Kate Oldham leads record group of AVSC Nordic athletes at junior nationals
After rapidly climbing the U18 ranks in a breakthrough season last winter, Kate Oldham finally took a small stumble at U.S. senior nationals in January. The cross-country skier didn’t have a bad showing by any means, but she didn’t finish high enough to get invited back to any of the European competitions like she wanted.
A small setback, yes, but it also was an important lesson to take in for the 17-year-old Aspen Valley Ski and Snowboard Club athlete.
“It was definitely disappointing, but it was a good reminder for me that progress isn’t linear and you just have to keep working and you’ll have another breakthrough,” Oldham said. “It was a good lesson, because I hadn’t really learned that one yet. I had sort of just been getting better and better and better and hadn’t had a missed goal.”
A senior at Colorado Rocky Mountain School in Carbondale, Oldham made up for it by finishing the season strong at junior nationals earlier this month. The biggest junior competition of the season, the event was hosted by Auburn Ski Club, just down the road from Truckee, California.
The highlight of her two races was a third-place finish in the March 9 classic individual start, with second-place finisher Emma Reeder, of Vail, besting her by only a tenth of a second. Stratton Mountain School’s Nina Seemann won the race.

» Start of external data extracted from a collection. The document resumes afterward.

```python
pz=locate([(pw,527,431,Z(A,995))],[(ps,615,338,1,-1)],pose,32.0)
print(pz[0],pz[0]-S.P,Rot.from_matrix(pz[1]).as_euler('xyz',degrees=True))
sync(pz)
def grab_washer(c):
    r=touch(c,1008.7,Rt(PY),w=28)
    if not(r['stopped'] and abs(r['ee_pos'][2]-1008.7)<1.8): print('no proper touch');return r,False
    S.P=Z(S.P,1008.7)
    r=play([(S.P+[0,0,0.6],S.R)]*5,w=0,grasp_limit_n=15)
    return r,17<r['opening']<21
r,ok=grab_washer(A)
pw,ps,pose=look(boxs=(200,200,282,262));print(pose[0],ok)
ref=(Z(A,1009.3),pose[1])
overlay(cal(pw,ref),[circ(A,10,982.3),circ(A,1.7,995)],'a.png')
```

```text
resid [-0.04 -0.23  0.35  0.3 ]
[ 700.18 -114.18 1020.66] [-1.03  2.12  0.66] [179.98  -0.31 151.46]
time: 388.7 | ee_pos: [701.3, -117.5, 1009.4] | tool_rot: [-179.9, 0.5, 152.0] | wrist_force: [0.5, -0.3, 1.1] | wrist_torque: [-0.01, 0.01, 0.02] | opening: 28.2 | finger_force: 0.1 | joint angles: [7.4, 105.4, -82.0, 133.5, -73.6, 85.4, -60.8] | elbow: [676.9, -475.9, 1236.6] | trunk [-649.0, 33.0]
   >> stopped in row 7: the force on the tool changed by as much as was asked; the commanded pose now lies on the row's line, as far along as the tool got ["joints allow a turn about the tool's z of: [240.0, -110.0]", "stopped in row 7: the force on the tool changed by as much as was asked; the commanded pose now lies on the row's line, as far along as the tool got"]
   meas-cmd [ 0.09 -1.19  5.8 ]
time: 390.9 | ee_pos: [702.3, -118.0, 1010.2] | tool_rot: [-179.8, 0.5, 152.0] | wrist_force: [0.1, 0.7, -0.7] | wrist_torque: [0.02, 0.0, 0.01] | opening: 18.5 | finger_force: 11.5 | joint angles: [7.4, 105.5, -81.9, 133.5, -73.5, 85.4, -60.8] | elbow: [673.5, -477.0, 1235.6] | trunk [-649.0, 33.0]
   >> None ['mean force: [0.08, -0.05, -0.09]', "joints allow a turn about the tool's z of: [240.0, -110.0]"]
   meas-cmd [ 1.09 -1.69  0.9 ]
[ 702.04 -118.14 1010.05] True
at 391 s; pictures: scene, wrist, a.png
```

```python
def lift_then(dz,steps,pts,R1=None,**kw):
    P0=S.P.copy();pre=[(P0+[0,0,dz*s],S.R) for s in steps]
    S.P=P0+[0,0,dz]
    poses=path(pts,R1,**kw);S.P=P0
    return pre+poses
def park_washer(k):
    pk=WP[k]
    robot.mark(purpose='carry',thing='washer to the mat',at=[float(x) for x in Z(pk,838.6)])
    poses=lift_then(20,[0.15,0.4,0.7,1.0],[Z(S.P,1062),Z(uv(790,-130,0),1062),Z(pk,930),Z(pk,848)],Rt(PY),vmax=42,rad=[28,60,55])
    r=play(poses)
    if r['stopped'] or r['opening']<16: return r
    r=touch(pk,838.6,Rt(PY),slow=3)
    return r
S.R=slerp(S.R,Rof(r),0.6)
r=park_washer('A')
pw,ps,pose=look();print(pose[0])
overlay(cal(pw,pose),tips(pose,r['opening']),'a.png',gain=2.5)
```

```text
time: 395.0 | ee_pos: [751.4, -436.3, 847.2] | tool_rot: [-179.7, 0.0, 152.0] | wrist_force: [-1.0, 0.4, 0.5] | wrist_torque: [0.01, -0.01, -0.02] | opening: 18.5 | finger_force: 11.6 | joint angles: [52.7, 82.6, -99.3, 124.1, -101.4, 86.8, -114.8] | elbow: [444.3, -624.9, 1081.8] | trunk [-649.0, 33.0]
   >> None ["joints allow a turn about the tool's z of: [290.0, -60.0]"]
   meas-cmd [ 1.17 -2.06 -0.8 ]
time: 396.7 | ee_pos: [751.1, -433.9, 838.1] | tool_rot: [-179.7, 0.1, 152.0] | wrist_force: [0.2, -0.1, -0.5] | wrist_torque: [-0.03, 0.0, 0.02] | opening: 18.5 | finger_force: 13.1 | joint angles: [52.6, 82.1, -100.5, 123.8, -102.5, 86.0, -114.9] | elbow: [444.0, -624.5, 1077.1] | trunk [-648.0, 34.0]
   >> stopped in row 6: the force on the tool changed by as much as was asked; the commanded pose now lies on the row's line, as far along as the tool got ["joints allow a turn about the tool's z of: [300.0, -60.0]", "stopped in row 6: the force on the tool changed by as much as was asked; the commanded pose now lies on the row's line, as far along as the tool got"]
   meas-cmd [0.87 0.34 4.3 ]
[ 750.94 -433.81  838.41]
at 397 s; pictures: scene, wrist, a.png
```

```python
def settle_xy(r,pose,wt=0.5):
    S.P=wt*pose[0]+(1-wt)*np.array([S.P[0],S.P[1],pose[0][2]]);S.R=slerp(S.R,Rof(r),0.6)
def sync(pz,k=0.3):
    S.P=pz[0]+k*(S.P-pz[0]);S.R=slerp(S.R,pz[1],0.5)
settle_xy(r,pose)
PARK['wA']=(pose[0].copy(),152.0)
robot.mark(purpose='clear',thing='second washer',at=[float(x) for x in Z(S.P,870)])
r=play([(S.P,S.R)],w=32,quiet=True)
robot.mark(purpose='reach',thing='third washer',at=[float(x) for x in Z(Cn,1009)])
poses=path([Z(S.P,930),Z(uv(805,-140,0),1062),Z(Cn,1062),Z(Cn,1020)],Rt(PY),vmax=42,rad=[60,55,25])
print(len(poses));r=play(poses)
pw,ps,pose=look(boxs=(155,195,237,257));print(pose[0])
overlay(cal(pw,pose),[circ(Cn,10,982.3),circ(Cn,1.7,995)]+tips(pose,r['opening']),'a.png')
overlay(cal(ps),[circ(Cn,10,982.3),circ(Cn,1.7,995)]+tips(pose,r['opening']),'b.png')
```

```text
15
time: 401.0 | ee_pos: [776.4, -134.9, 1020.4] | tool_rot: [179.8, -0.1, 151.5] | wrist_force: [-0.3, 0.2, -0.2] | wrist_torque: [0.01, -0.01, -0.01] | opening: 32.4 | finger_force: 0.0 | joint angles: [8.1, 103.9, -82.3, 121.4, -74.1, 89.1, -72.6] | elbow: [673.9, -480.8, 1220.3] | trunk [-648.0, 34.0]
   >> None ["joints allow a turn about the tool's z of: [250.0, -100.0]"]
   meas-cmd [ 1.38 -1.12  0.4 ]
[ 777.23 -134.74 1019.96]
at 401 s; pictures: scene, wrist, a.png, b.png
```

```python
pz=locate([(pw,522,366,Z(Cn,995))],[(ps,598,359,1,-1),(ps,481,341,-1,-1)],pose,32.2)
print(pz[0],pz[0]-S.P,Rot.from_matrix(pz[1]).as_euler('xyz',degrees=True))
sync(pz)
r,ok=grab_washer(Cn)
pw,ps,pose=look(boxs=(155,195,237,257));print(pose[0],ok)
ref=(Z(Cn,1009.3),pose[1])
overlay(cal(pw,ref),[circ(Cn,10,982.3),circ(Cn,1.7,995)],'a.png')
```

“We’ve been leapfrogging each other all season and have just been super close and it’s fun to have somebody always there to push me like that,” Oldham said of Reeder. “I was really happy to be able to show up fit. Since I didn’t make some of my other goals earlier this season, it actually gave me a chance to get a couple more big blocks of training in and that was helpful for being as prepared as I could be going into that race.”
Oldham also made the B finals of the March 11 freestyle sprint, a race also won by Seemann. By finishing top 10, Oldham earned All-American recognition in both her races.
“To get medals in both races, I think Kate was absolutely floored,” said August Teague, AVSC’s Nordic program director. “That third place was special. It was one going into we knew we had a chance of doing well in. I think she was disappointed we didn’t get to try the skate distance, because I think she had her sights set on that win.”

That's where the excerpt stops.